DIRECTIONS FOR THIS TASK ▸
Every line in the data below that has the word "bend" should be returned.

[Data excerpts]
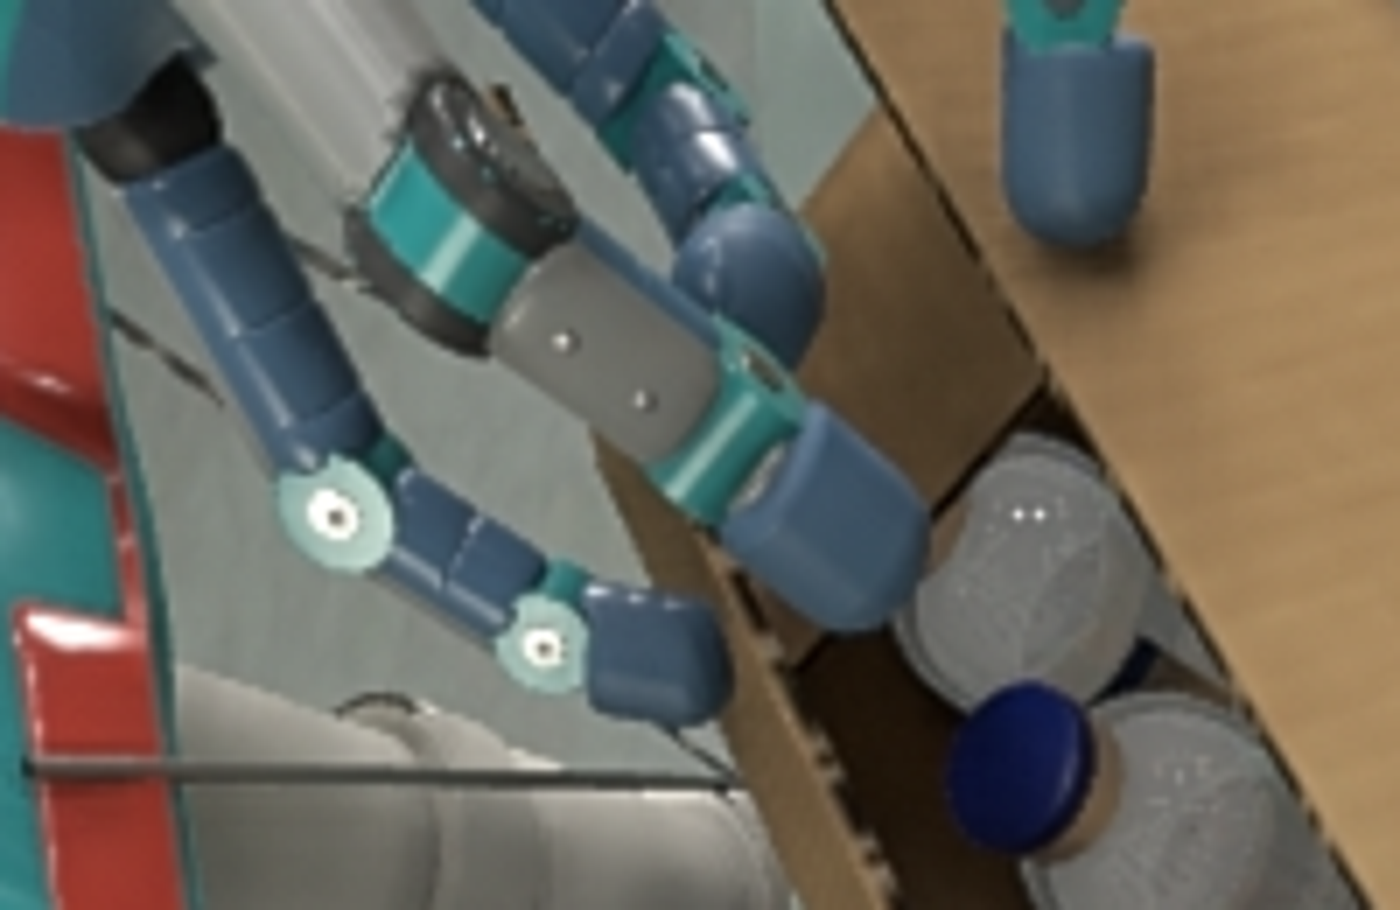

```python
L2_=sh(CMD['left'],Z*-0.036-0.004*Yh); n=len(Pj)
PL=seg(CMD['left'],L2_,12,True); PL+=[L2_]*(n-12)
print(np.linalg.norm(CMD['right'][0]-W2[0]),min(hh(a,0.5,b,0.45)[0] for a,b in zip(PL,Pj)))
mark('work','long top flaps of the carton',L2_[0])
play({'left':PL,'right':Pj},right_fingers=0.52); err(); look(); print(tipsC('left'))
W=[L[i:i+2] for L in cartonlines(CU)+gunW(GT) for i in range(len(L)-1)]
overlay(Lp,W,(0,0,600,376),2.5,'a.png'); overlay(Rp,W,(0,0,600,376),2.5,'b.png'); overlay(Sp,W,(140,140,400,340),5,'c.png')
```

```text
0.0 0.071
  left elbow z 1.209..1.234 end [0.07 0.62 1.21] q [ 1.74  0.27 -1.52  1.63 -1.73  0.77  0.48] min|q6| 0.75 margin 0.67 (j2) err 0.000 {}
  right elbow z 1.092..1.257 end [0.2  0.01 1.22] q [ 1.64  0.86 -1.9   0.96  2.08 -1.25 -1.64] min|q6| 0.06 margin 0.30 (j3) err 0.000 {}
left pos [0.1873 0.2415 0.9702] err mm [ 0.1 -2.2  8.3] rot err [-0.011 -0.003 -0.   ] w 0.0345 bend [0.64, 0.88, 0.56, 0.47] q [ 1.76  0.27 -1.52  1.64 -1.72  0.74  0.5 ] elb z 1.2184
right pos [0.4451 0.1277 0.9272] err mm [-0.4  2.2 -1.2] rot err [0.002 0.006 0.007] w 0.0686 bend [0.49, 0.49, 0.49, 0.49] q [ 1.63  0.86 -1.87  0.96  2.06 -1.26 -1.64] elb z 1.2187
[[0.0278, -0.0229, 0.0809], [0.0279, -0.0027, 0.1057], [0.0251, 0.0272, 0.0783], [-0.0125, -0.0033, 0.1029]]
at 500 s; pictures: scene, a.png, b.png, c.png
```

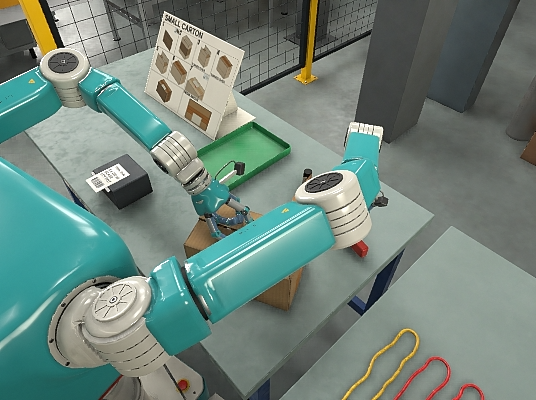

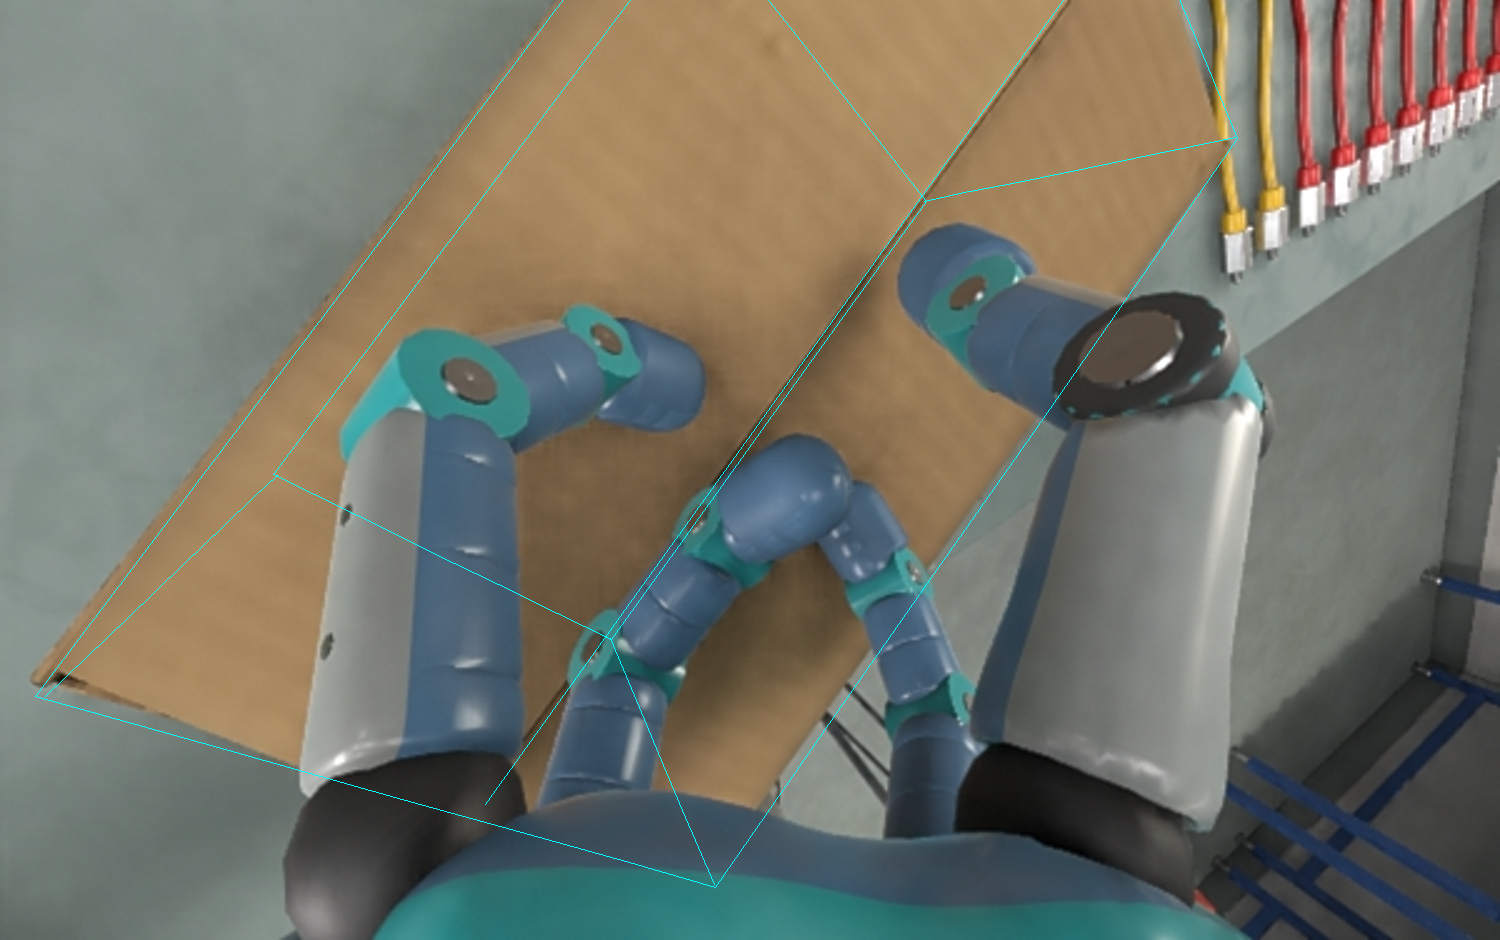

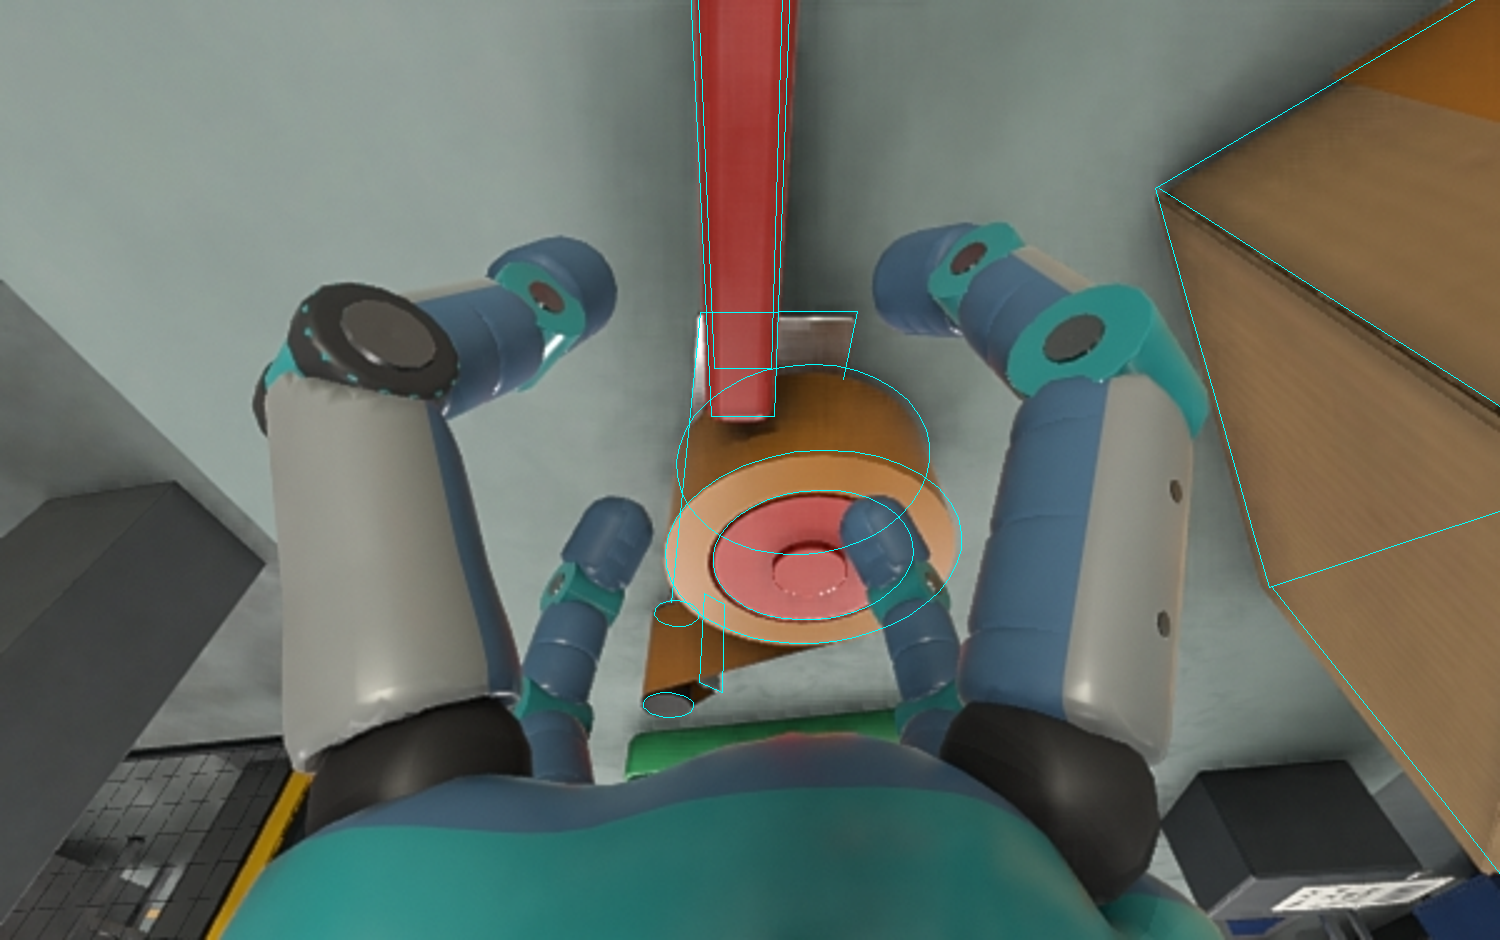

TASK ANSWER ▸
left pos [0.1873 0.2415 0.9702] err mm [ 0.1 -2.2  8.3] rot err [-0.011 -0.003 -0.   ] w 0.0345 bend [0.64, 0.88, 0.56, 0.47] q [ 1.76  0.27 -1.52  1.64 -1.72  0.74  0.5 ] elb z 1.2184
right pos [0.4451 0.1277 0.9272] err mm [-0.4  2.2 -1.2] rot err [0.002 0.006 0.007] w 0.0686 bend [0.49, 0.49, 0.49, 0.49] q [ 1.63  0.86 -1.87  0.96  2.06 -1.26 -1.64] elb z 1.2187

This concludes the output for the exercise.